I do not believe that the multilateral trading system is about to fail, but it obviously needs improvement.  While it is understandable to focus on where the rules are inadequate, this should not be to the exclusion of understanding the value of what the rules currently provide.  Most of world trade is conducted based on the WTO rules, not through regional or bilateral trade agreements, or pursuant to unilateral actions.  The task ahead is to take what we have and to make it better.

I do not believe that the trading nations of the world will retreat very far into policies of autarchy.  To be sure, there will be some re-shoring of medical production, some stockpiling of medical supplies and pharmaceuticals, and some additional diversification of foreign sources of supply.  But complete self-sufficiency has economic limits and other practical limits and is unnecessary.  Mutual commitments of openness to trade is a more effective solution than the unilateral closing of borders both to meet the objective of food security as well as to assure necessary stocks of emergency medical supplies and equipment to deal with this pandemic and future crises. 
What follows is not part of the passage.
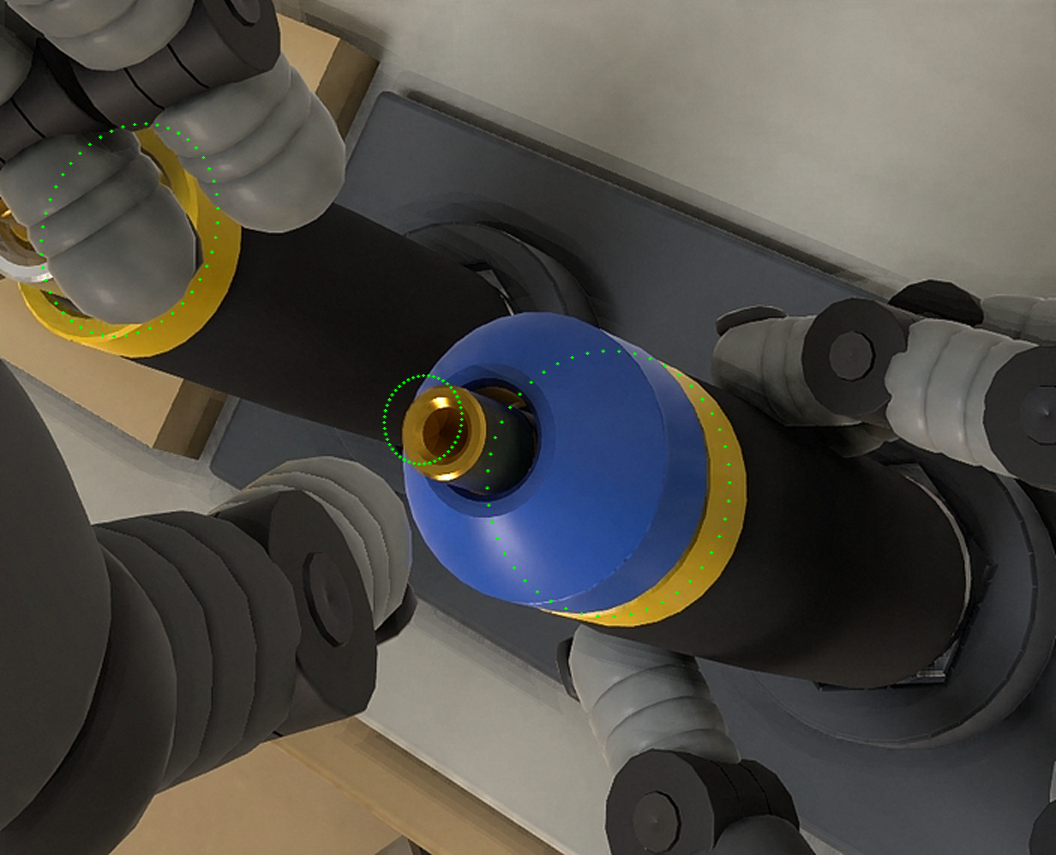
The WTO is about promoting global well-being and that includes development.  Growing international trade can benefit all nations.  Building capacity allows developing countries ultimately to enjoy all the benefits of the trading system and to be in a position to fulfill all the system’s obligations.

The multilateral trading system must aspire to universality.  Having those nations which are still outside the WTO accede to the WTO should be an objective for all. 

I am sanguine but realistic about challenges to the multilateral trading system.  Populism and nationalism, and over-reliance on bilateral approaches, will not in the long run prevail over wider cooperation. 

The crisis of the pandemic provides an opportunity for understanding better what we have and what we need with respect to the multilateral trading system, to improve its relevance and its resilience.